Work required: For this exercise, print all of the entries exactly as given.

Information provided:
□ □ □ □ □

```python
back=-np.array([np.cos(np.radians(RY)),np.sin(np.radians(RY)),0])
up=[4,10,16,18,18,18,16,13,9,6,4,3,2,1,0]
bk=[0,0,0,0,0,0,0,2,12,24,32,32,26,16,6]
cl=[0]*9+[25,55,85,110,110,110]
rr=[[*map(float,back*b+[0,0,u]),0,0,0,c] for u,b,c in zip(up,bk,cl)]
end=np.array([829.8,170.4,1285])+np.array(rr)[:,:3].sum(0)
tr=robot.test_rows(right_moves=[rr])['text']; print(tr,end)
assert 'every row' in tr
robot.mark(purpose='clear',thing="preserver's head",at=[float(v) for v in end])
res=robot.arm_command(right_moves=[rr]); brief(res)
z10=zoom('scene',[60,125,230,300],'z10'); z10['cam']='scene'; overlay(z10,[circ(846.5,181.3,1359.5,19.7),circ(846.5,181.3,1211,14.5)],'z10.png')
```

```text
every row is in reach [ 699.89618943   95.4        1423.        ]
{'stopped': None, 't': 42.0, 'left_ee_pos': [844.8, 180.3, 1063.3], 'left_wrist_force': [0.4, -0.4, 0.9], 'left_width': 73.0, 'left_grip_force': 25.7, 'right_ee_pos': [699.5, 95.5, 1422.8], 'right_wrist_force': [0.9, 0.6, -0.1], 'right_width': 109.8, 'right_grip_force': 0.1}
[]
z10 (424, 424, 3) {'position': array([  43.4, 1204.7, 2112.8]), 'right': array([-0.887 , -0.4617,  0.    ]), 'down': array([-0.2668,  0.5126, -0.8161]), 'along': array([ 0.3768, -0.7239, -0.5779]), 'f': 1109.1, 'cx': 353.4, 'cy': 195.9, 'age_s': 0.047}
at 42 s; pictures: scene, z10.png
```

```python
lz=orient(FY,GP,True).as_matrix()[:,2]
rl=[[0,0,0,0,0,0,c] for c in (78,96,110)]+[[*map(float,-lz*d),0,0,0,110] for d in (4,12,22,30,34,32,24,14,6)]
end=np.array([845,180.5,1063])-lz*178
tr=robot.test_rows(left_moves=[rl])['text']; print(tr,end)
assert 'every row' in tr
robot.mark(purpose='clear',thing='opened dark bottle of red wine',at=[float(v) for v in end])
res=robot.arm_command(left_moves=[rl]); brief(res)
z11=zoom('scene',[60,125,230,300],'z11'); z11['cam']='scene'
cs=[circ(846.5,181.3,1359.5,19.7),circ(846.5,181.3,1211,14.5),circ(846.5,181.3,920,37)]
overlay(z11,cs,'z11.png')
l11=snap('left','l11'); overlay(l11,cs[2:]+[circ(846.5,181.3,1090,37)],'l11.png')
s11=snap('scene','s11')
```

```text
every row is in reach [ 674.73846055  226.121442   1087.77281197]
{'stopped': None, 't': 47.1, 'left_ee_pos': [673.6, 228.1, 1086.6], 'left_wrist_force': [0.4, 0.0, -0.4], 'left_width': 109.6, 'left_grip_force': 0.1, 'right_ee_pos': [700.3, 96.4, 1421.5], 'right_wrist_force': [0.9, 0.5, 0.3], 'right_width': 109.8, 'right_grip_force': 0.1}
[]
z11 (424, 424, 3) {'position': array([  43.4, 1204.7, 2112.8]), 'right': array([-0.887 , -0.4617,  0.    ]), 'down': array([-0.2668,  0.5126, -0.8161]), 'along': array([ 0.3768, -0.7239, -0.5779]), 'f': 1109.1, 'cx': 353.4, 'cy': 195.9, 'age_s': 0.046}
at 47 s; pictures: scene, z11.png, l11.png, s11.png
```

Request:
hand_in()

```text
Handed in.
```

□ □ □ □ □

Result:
```python
back=-np.array([np.cos(np.radians(RY)),np.sin(np.radians(RY)),0])
up=[4,10,16,18,18,18,16,13,9,6,4,3,2,1,0]
bk=[0,0,0,0,0,0,0,2,12,24,32,32,26,16,6]
cl=[0]*9+[25,55,85,110,110,110]
rr=[[*map(float,back*b+[0,0,u]),0,0,0,c] for u,b,c in zip(up,bk,cl)]
end=np.array([829.8,170.4,1285])+np.array(rr)[:,:3].sum(0)
tr=robot.test_rows(right_moves=[rr])['text']; print(tr,end)
assert 'every row' in tr
robot.mark(purpose='clear',thing="preserver's head",at=[float(v) for v in end])
res=robot.arm_command(right_moves=[rr]); brief(res)
z10=zoom('scene',[60,125,230,300],'z10'); z10['cam']='scene'; overlay(z10,[circ(846.5,181.3,1359.5,19.7),circ(846.5,181.3,1211,14.5)],'z10.png')
```

```text
every row is in reach [ 699.89618943   95.4        1423.        ]
{'stopped': None, 't': 42.0, 'left_ee_pos': [844.8, 180.3, 1063.3], 'left_wrist_force': [0.4, -0.4, 0.9], 'left_width': 73.0, 'left_grip_force': 25.7, 'right_ee_pos': [699.5, 95.5, 1422.8], 'right_wrist_force': [0.9, 0.6, -0.1], 'right_width': 109.8, 'right_grip_force': 0.1}
[]
z10 (424, 424, 3) {'position': array([  43.4, 1204.7, 2112.8]), 'right': array([-0.887 , -0.4617,  0.    ]), 'down': array([-0.2668,  0.5126, -0.8161]), 'along': array([ 0.3768, -0.7239, -0.5779]), 'f': 1109.1, 'cx': 353.4, 'cy': 195.9, 'age_s': 0.047}
at 42 s; pictures: scene, z10.png
```

```python
lz=orient(FY,GP,True).as_matrix()[:,2]
rl=[[0,0,0,0,0,0,c] for c in (78,96,110)]+[[*map(float,-lz*d),0,0,0,110] for d in (4,12,22,30,34,32,24,14,6)]
end=np.array([845,180.5,1063])-lz*178
tr=robot.test_rows(left_moves=[rl])['text']; print(tr,end)
assert 'every row' in tr
robot.mark(purpose='clear',thing='opened dark bottle of red wine',at=[float(v) for v in end])
res=robot.arm_command(left_moves=[rl]); brief(res)
z11=zoom('scene',[60,125,230,300],'z11'); z11['cam']='scene'
cs=[circ(846.5,181.3,1359.5,19.7),circ(846.5,181.3,1211,14.5),circ(846.5,181.3,920,37)]
overlay(z11,cs,'z11.png')
l11=snap('left','l11'); overlay(l11,cs[2:]+[circ(846.5,181.3,1090,37)],'l11.png')
s11=snap('scene','s11')
```

```text
every row is in reach [ 674.73846055  226.121442   1087.77281197]
{'stopped': None, 't': 47.1, 'left_ee_pos': [673.6, 228.1, 1086.6], 'left_wrist_force': [0.4, 0.0, -0.4], 'left_width': 109.6, 'left_grip_force': 0.1, 'right_ee_pos': [700.3, 96.4, 1421.5], 'right_wrist_force': [0.9, 0.5, 0.3], 'right_width': 109.8, 'right_grip_force': 0.1}
[]
z11 (424, 424, 3) {'position': array([  43.4, 1204.7, 2112.8]), 'right': array([-0.887 , -0.4617,  0.    ]), 'down': array([-0.2668,  0.5126, -0.8161]), 'along': array([ 0.3768, -0.7239, -0.5779]), 'f': 1109.1, 'cx': 353.4, 'cy': 195.9, 'age_s': 0.046}
at 47 s; pictures: scene, z11.png, l11.png, s11.png
```

Request:
hand_in()

```text
Handed in.
```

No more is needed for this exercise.